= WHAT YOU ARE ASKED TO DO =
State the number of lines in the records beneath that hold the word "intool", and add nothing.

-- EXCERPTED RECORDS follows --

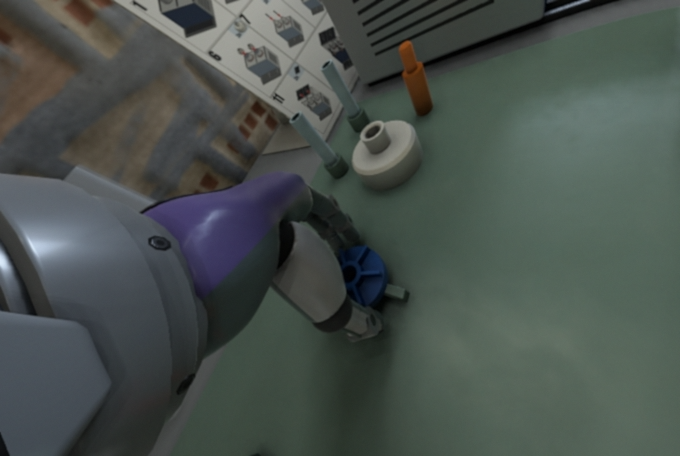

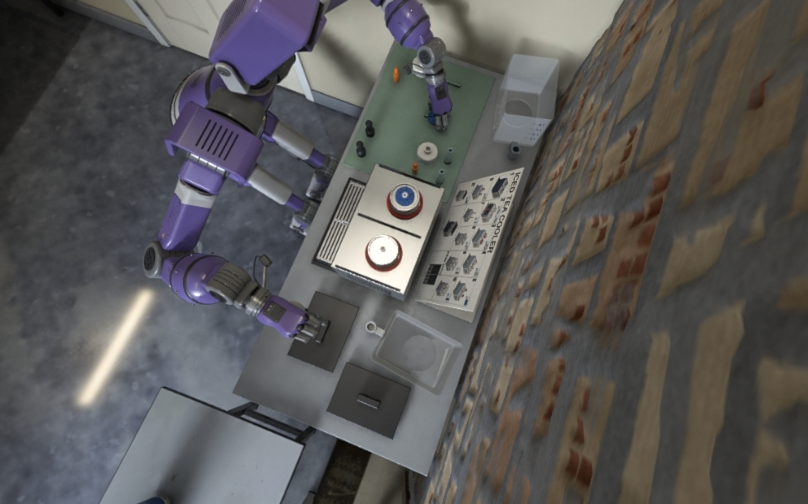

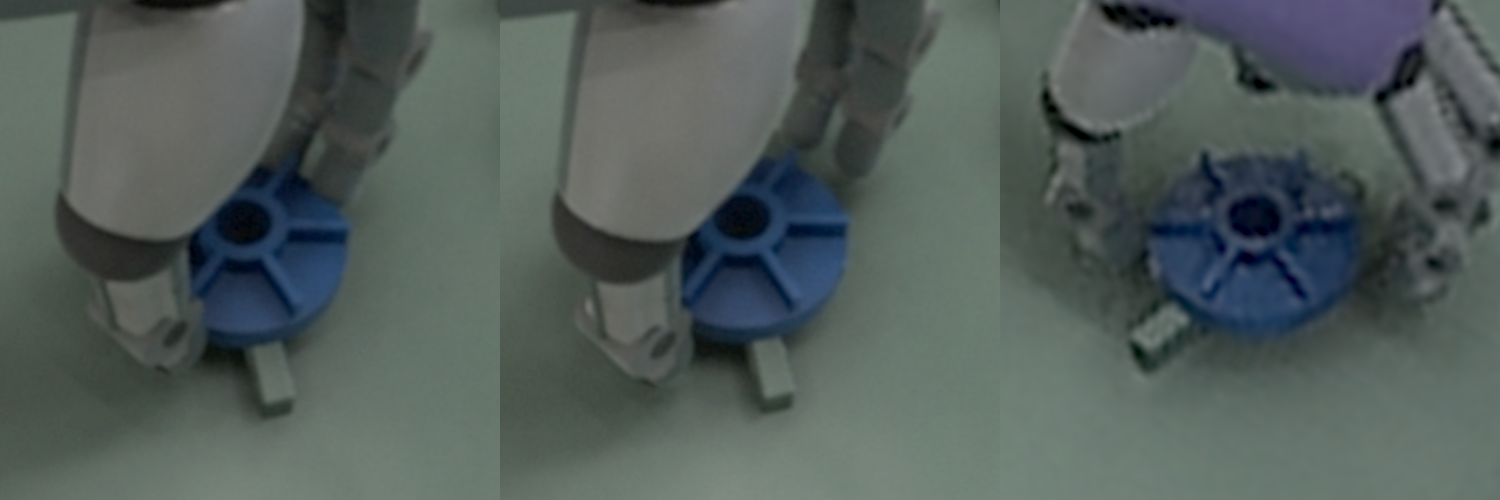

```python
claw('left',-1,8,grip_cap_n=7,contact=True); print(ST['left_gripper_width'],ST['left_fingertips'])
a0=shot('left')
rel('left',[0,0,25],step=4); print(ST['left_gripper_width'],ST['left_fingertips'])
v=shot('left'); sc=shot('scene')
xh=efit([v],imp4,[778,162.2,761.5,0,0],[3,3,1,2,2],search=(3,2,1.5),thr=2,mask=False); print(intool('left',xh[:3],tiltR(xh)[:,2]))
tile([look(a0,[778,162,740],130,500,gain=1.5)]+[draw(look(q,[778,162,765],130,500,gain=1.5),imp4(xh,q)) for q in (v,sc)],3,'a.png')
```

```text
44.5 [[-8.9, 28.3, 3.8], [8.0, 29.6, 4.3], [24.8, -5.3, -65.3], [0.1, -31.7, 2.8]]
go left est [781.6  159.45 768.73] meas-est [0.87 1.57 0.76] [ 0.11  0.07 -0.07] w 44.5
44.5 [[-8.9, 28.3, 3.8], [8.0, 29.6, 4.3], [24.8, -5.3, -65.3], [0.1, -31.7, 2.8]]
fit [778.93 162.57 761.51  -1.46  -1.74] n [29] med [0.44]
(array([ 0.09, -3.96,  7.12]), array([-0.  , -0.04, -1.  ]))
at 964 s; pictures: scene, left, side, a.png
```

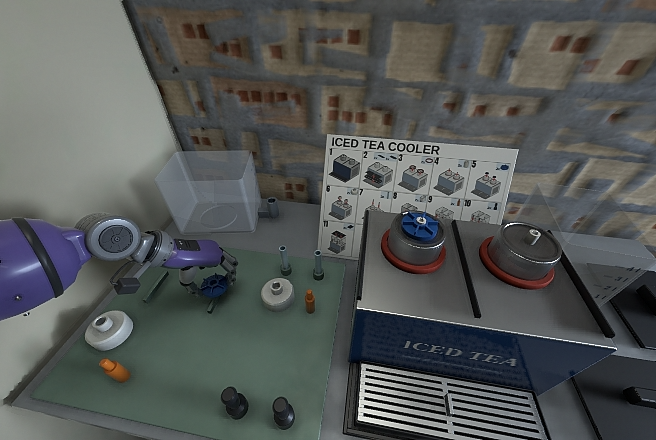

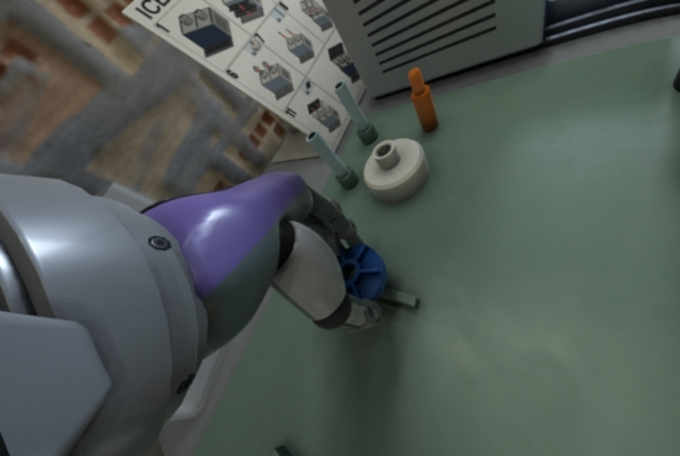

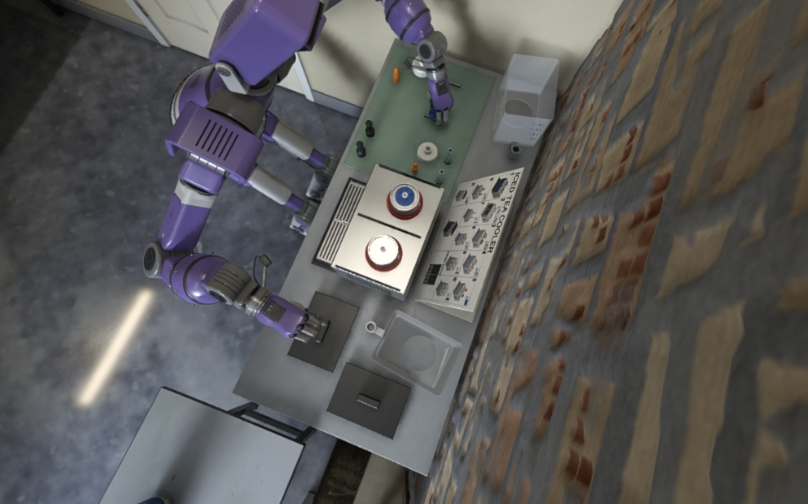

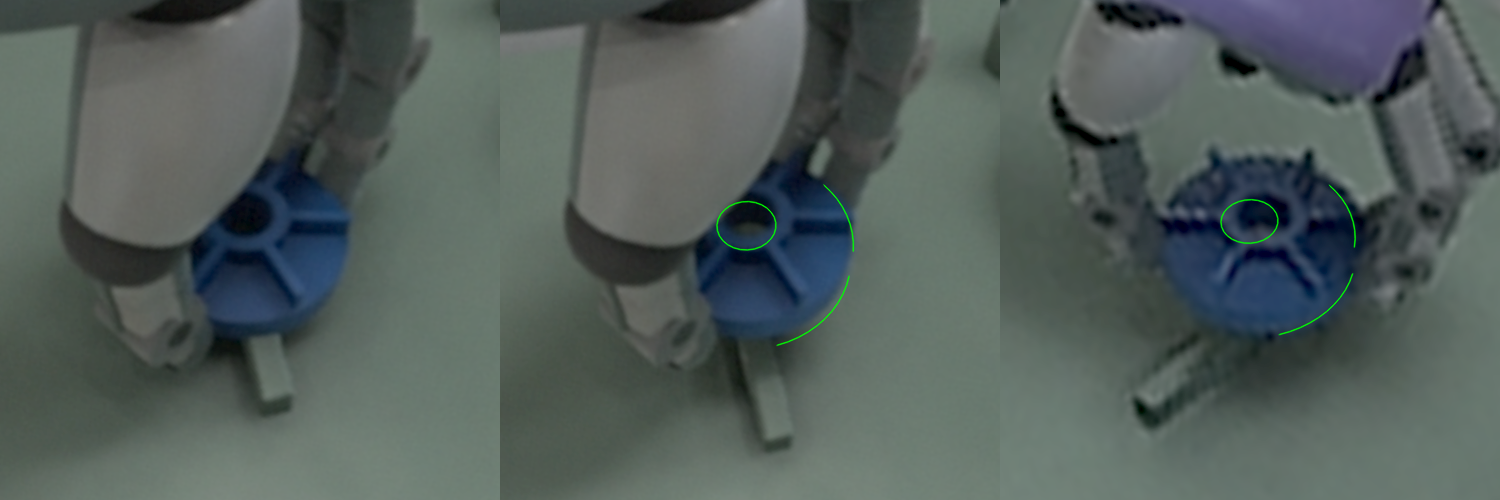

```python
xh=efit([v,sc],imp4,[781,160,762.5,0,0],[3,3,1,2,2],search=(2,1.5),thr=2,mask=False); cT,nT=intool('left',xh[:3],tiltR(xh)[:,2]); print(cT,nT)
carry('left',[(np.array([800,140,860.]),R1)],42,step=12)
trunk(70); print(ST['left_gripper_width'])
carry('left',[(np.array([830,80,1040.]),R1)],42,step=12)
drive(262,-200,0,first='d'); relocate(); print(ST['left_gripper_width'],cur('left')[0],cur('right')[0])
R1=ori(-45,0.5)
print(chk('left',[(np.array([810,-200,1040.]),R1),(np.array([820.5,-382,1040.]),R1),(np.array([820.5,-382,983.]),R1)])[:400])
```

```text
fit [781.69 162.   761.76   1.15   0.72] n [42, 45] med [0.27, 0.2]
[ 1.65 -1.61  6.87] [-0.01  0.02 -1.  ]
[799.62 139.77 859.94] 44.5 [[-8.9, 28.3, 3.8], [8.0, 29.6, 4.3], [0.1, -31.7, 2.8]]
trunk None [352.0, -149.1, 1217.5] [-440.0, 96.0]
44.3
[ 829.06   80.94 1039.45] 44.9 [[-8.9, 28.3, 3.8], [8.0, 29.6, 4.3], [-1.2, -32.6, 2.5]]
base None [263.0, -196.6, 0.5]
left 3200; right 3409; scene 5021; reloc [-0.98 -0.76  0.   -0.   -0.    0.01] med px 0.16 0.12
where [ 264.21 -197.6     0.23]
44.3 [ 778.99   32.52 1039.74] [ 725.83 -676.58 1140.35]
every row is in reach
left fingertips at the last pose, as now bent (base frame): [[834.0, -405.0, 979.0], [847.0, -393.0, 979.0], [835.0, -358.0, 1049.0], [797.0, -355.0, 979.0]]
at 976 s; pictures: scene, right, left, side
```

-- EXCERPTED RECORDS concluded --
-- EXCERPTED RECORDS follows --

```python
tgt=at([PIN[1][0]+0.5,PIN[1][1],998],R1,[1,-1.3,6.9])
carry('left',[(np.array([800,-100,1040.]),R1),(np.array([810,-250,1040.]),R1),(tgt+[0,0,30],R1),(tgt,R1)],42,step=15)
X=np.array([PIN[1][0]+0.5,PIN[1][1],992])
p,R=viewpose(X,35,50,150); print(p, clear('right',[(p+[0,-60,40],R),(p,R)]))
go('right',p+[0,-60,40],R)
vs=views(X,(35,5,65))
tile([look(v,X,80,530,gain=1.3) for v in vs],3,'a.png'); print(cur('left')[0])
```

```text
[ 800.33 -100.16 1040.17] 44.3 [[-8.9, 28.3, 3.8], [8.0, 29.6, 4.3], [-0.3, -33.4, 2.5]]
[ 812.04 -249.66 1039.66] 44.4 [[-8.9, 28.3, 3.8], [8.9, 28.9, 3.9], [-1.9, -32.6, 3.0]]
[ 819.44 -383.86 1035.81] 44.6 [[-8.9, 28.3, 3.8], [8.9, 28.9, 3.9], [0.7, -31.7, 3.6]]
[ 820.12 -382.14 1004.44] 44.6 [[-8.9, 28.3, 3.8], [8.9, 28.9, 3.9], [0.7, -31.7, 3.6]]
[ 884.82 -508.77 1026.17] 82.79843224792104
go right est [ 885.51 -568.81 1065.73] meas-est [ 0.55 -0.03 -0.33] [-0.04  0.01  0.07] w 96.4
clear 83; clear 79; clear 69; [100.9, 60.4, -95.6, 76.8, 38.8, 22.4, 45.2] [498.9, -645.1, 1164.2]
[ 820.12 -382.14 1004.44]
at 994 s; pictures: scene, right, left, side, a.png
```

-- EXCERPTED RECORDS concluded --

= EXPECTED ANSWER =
2